Über die Postleitzahl 60437
Ganz im Norden Frankfurts, an der Grenze zur Wetterau und zum Taunus, vereint die weiträumige Postleitzahl 60437 die ehemals selbstständigen Dörfer Nieder-Erlenbach, Nieder-Eschbach, Harheim, Kalbach sowie Anteile von Riedberg und Bonames.
Nieder-Erlenbach ist seit 1972 der nördlichste Stadtteil der Stadt. Ein frühmittelalterliches Gräberfeld, genutzt vom späten 6. bis ins 8. Jahrhundert, deutet auf eine Siedlung schon in merowingischer Zeit hin; um 780 taucht der Ort als Arilbach im Lorscher Codex auf, als eine Frau Meginburc dem Kloster Lorsch ihren Besitz samt vier Leibeigenen vermachte. Ab 1376 übte die Reichsstadt Frankfurt hier die Herrschaft aus, im 17. Jahrhundert zerstörten Brände den Ort 1602 und 1677 fast vollständig.
Harheim, urkundlich 786 als Horeheim erwähnt, gehörte über Jahrhunderte wechselnden Herren – den Grafen zu Stolberg, dann Kurmainz, später Nassau –, ehe es 1972 gegen den Widerstand der Bevölkerung nach Frankfurt eingemeindet wurde.
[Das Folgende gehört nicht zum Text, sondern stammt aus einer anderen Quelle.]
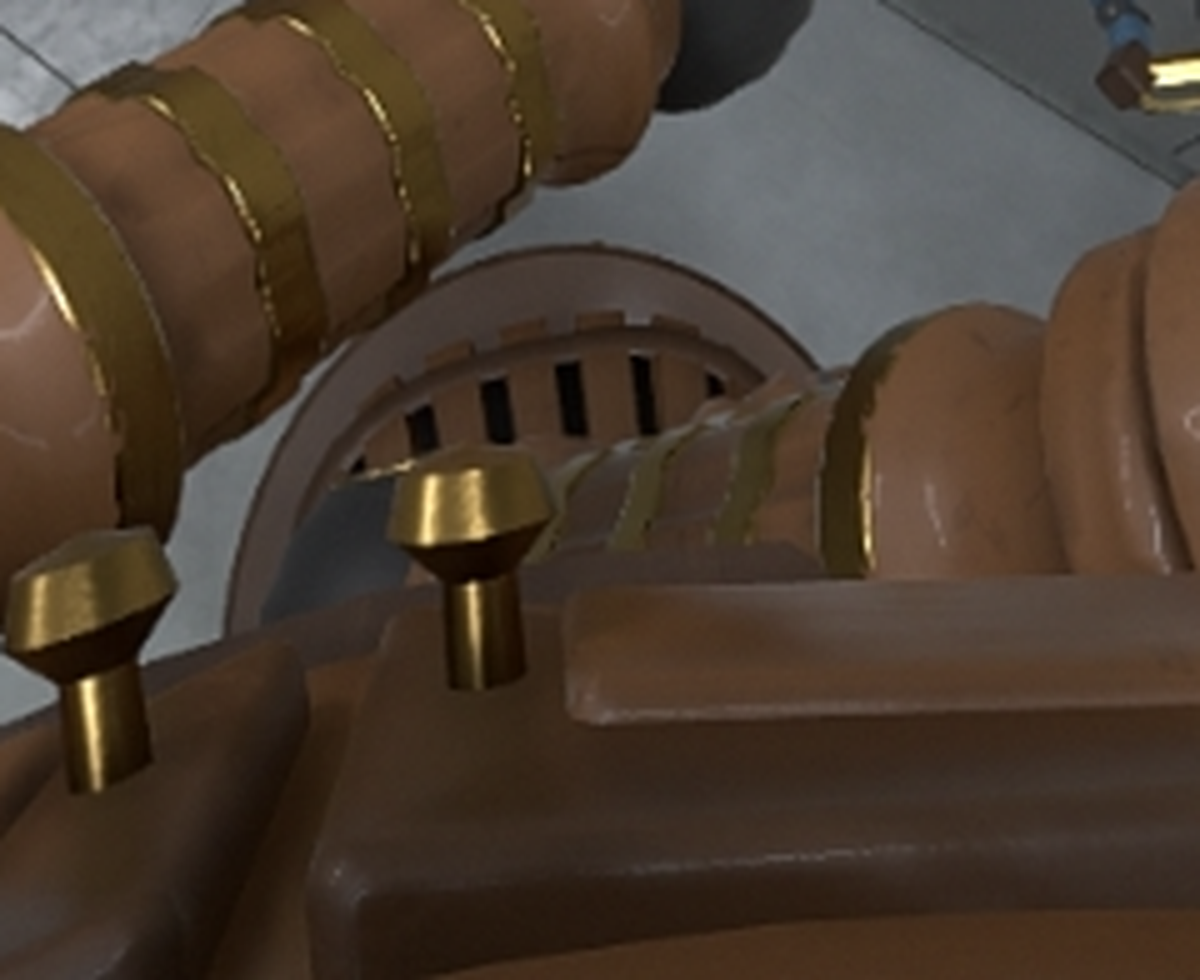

Kalbach wiederum verbindet die Überlieferung mit dem Leichenzug des heiligen Bonifatius, der hier 754 auf dem Weg von Mainz nach Fulda gerastet haben soll; seit den 1990er Jahren wuchs südlich davon die Großsiedlung Riedberg heran. In Nieder-Eschbach belegen Funde eine Besiedlung schon um 6000 v. Chr. und eine römische Ansiedlung zwischen 85 und 265 n. Chr.; die Honigwiesen bergen mit einer Furt die letzte ihrer Art in Frankfurt.
Auf 25,0 km² kommen 33.447 Einwohnerinnen und Einwohner, eine Dichte von 1.338 je Quadratkilometer.